To address the pore network extraction problem, we proposed a faster and more accurate FSMA method (Liu et al., 2023). The minimum distance from a void space to a solid space can be calculated using the function in Figure 1. We use this function to assign each point in the void space a dist value, which is used to identify the pore center or critical point. Initially, one point in the void space is randomly selected, and the steepest descent method is used to identify the first pore center. The search space around this pore center (the red point) can be discretized, as in the search region in Figure 1, and the dist value of each discretized point is then determined. Then, along the green circle (the search region), the sequence of discretized points forms a distal curve.

Details are in the caption following the image
Workflow of the FSMA method, where the gray region represents the solid phase and the white region represents the void phase.

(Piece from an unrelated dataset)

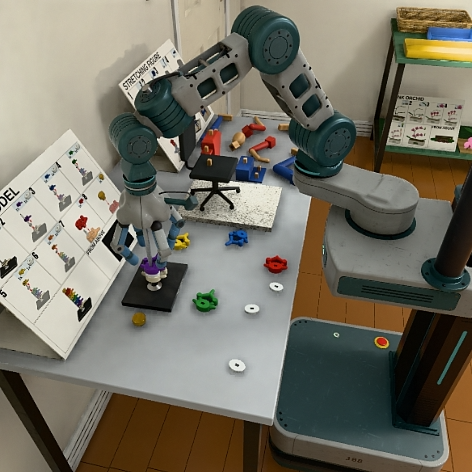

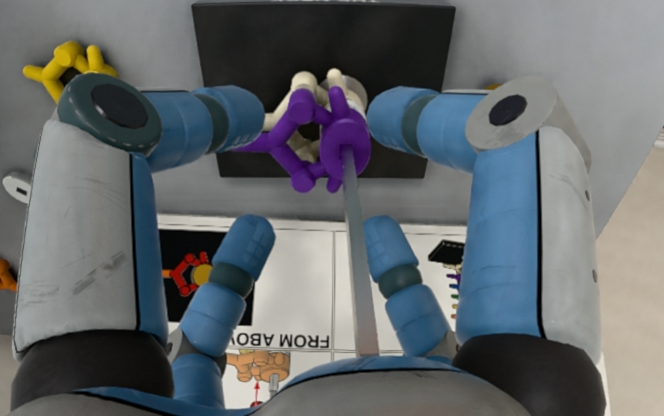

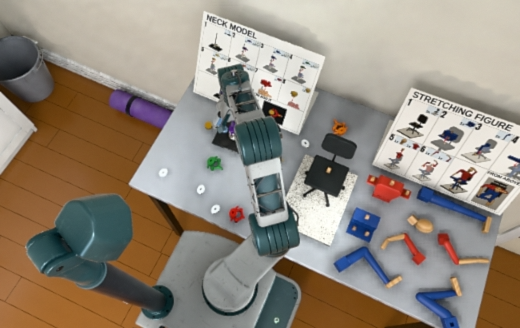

As we introduced in our previous study (Liu et al., 2023), the discontinuous point of the distal curve is the medial axis point, which is named the critical point. Thus, the critical points are determined in the search region, which is shown as three blue points in Figure 1. These three critical points from the pore center represent three different branches of the pore network. By following the different branches, the entire pore network can be determined. As a consequence, the problem becomes critical point identification from one pore center to the next pore center. Inspired by the flashlight, we try to search for the critical point using a fan-shaped search region in front of the previous point.

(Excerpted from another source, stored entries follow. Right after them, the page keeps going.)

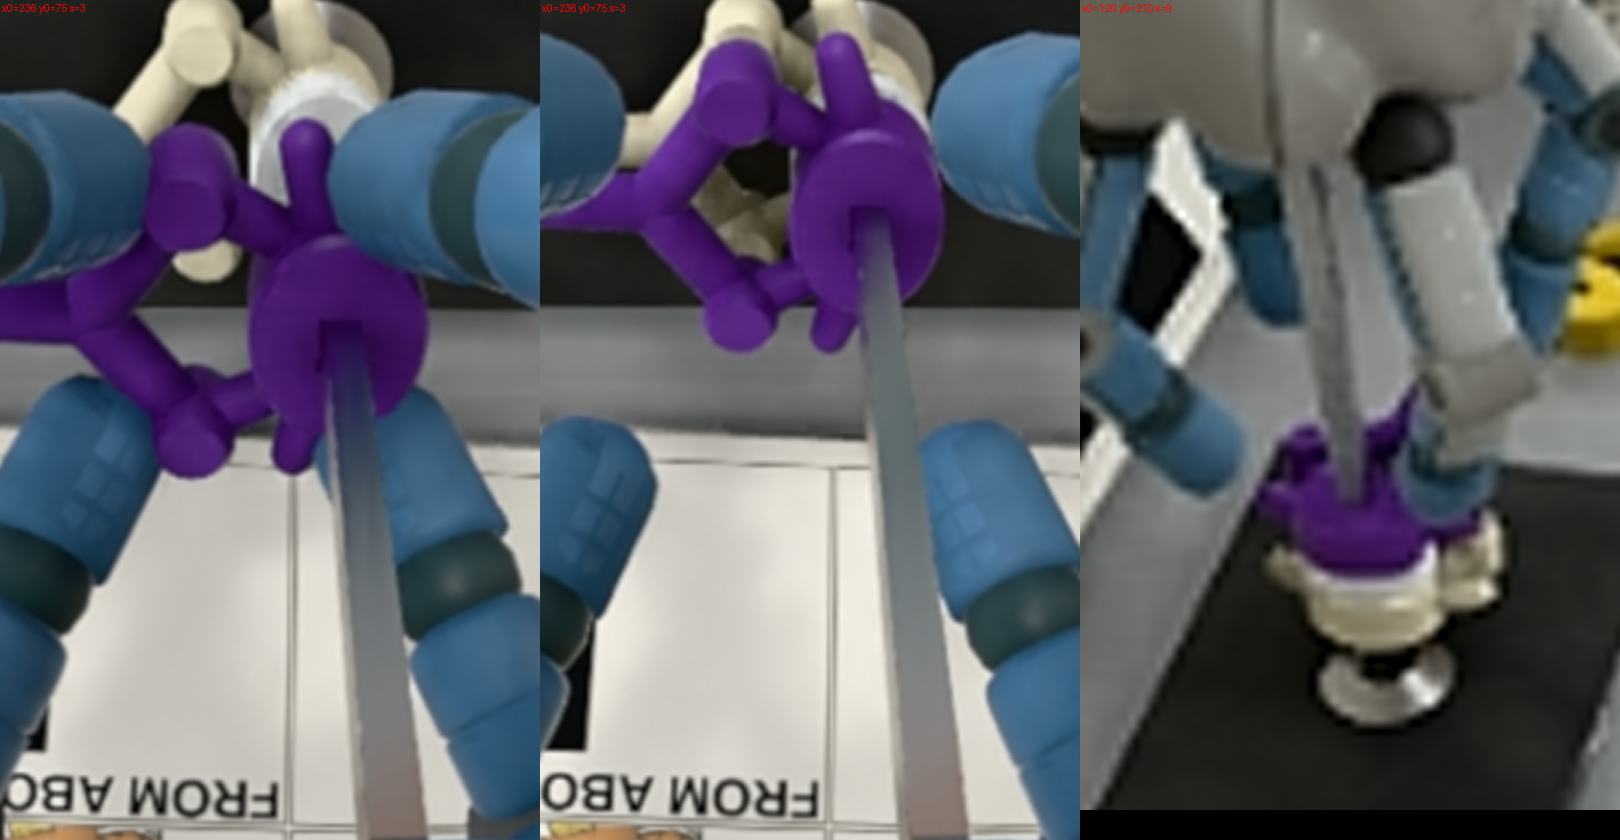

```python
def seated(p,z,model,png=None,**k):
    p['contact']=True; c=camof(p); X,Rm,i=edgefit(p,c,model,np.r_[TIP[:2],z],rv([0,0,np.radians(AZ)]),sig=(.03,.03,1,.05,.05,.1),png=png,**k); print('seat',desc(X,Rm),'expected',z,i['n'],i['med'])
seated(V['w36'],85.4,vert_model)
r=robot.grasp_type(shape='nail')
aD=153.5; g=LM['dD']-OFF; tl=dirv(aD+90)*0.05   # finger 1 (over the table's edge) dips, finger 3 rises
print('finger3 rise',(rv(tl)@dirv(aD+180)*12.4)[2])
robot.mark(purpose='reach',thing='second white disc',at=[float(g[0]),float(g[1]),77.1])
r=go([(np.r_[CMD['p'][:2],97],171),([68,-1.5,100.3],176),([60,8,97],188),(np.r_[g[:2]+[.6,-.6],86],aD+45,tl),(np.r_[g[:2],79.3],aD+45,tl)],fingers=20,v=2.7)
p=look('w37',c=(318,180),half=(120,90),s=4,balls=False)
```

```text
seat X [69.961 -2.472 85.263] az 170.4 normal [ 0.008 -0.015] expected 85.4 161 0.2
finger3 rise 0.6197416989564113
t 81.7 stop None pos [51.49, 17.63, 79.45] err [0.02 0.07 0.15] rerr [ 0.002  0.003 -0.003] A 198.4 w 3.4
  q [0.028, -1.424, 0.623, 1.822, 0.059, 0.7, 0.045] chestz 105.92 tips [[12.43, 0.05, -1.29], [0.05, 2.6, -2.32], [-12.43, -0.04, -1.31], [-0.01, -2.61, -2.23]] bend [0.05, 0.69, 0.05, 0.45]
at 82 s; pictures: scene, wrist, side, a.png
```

On the curve of the fan-shaped search region, we use a similar idea. The curve is discretized and the dist distribution is obtained. Accordingly, the critical point is found within the search region. When we repeat the same processes, the identified critical point sequence can represent the medial axis of the void space. After the sequence of critical points is obtained, the dist value sequence is shown. On the dist distribution, we can observe the local maximum and local minimum dist values, which correspond to the pore center and the throat center, respectively.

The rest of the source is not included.